Shortly after, Susan Park, president of Boston Preservation Alliance, contacted me to request that I visit Old South to see these curious doorknobs. Meeting with Emily Curran, the executive director of Old South Meeting House, in June 1999, she asked me if I could shed any light on the mystery of these knobs, and whether I could identify their origin and substantiate the possibility of their past presence at Old South.
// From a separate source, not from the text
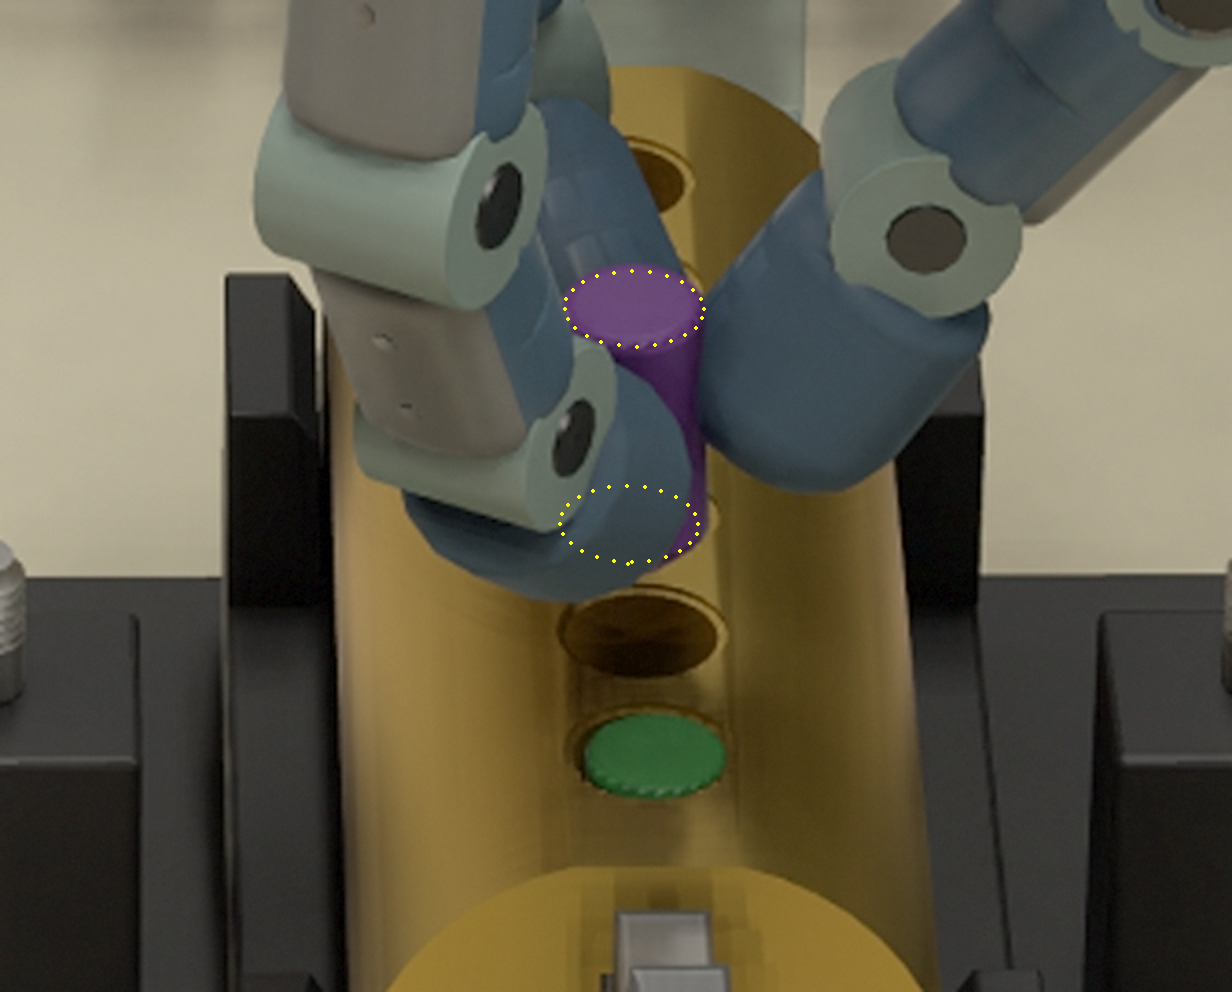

Documentation of historic hardware is not an easy task, especially in the case of early glass doorknobs. It is considered that before 1838 about 95 percent of the builders' hardware used in America was still being imported, mostly from its former mother country, England. America's domestic production of builders' hardware started during the 1830s and 1840s in New England, and regretfully, little information exists on those early manufacturers and their products. Companies failed or were absorbed by another manufacturer, and the companies that did endure did not always keep archives of their activities, product designs, and early product catalogs. And, of course, there is the added problem of the 1836 fire at the Patent Office, which destroyed most of the patents on file for the years 1790-1836.
Brief History of Old South
Built in 1729 as a Puritan meeting house, Old South Meeting House is one of Boston's oldest and most significant architectural structures (Figure 2). Benjamin Franklin's family was part of its congregation and had one of the four largest box pews on...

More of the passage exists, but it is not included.